The first of these new teas in the post-Mariage family era was Marco Polo, a blended black tea with wild flowers from China: created in 1984, it is still the most popular.

In 2004, to celebrate the company’s 150th anniver­sary, it created a tea with blue flowers and orchids that gave the liquor a bluish colour. The novelty caught on, and today, Mariage Frères offers about 50 blue teas, including a Marco Polo Blue and the popular Thé Bleu des Légendes, made with an organic oolong from China.

“We have no boundaries whatsoever when it makes sense for what we like,” says Desains. To illustrate, the director tells a story about drinking an artisanal tea along the Chinese-Myanmar border that had been dried and rolled at home, and then pan-roasted and prepared with salt and sesame seeds.
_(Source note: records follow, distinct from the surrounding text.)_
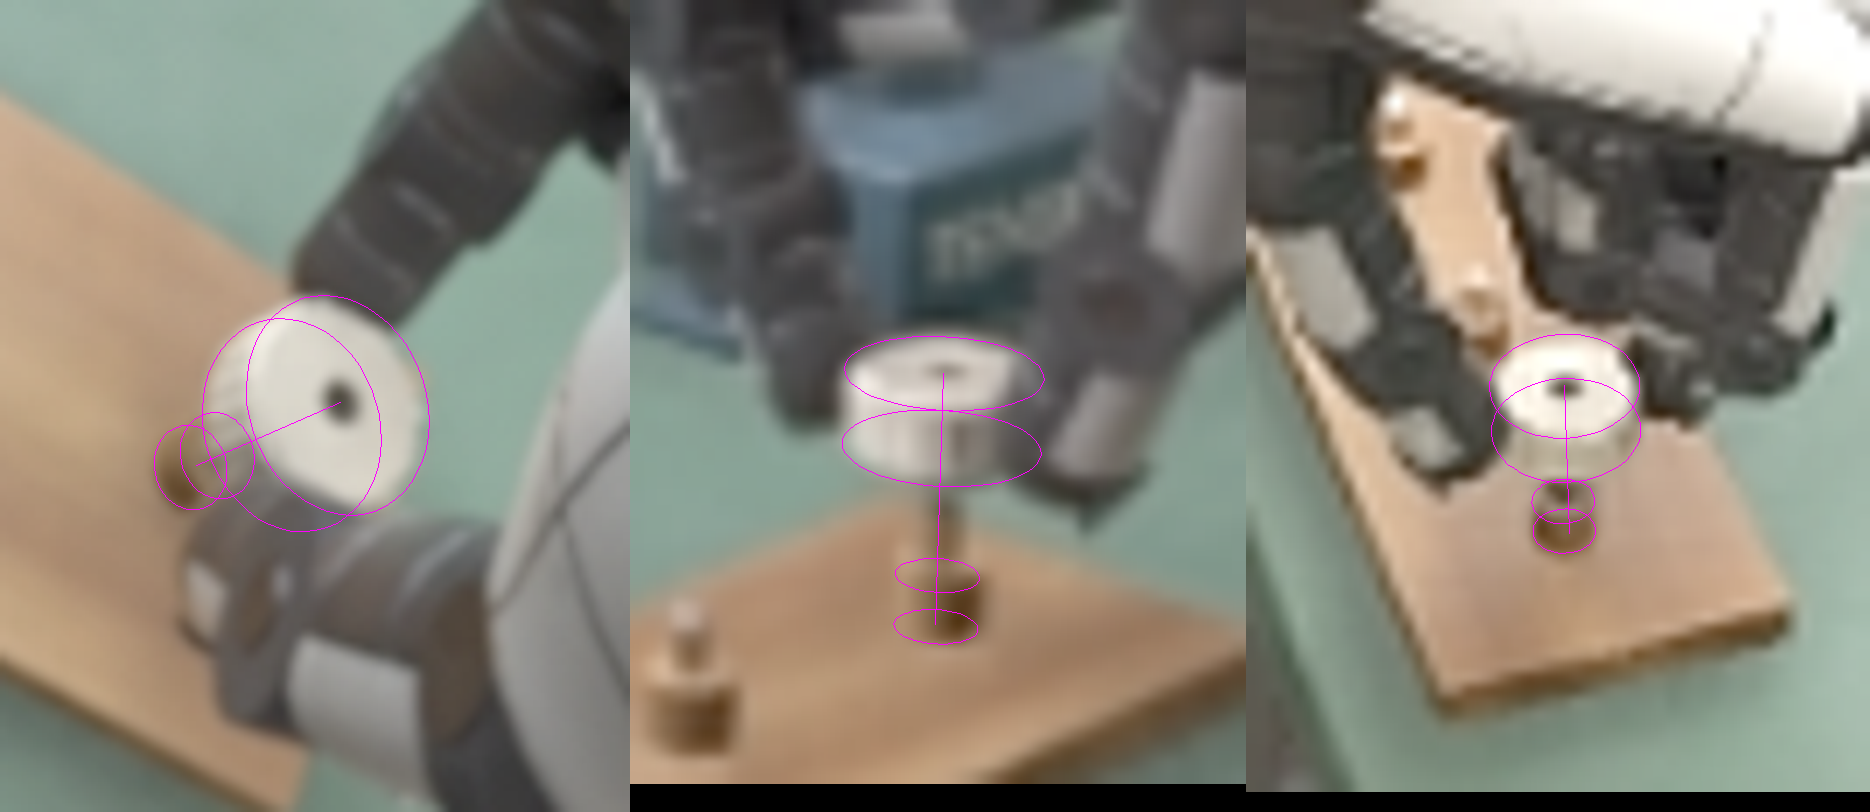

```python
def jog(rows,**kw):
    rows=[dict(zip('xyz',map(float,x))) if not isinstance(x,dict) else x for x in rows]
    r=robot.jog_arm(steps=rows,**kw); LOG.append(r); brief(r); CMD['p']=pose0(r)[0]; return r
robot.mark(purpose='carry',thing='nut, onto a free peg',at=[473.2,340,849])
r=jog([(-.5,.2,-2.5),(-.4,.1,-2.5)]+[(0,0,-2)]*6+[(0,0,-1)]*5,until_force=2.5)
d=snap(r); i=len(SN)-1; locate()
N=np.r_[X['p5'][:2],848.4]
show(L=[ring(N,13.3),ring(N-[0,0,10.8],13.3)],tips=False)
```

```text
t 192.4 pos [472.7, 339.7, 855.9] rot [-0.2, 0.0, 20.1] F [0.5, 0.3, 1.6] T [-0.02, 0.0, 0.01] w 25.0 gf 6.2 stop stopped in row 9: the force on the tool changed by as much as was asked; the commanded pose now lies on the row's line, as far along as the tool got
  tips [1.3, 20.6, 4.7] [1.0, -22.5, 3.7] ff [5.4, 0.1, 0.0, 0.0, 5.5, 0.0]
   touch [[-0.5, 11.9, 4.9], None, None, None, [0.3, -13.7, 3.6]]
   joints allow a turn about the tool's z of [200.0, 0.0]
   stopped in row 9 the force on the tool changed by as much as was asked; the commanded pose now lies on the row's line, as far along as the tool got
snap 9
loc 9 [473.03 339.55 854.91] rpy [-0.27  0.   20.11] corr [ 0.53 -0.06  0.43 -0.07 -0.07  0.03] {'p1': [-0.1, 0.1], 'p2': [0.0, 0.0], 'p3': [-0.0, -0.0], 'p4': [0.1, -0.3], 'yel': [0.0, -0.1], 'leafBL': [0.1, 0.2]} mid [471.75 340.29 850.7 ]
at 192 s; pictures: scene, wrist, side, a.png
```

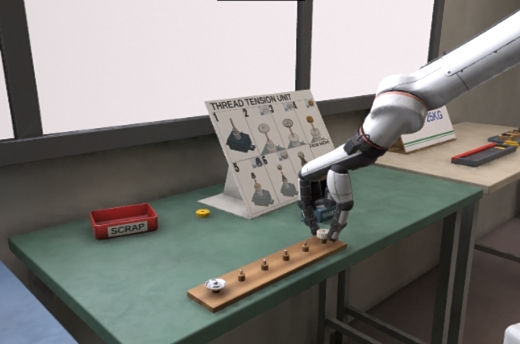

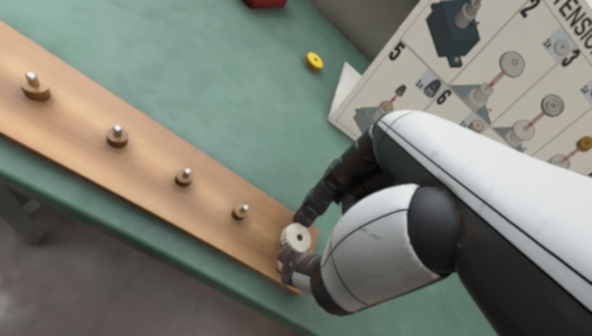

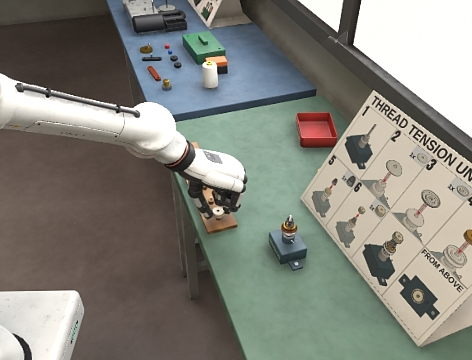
“There is no one real, real taste of tea. There are thousands and thousands of tastes of tea. And this is the history of tea. It depends on each village, each family,” he says of the incredible diversity of teas found in China. “No one can say this is not the way you should drink tea, this is not the way you should prepare tea. Because its history is long, long, long. It was not invented in the 19th century.”

Yet, he stresses, they move only slowly and studi­ously with new products, drawing on a deep knowledge and understanding of tea’s origins, a respect for traditions. Even in the face of such originality, they hew to authenticity.

At lunch, the waiter had suggested pairing my shrimp tartare with Thé Bleu des Légendes. While the indigo colour of the tea in the white porcelain cup was initially surprising, the flavours were subtle, smooth and delicious. The novelty, even distraction, of its colour quickly faded, but the memory of its taste lingered, from a centuries-old China to the contemporary French capital.

“When it’s real,” Desains says, “people feel it.” Or rather, they taste it.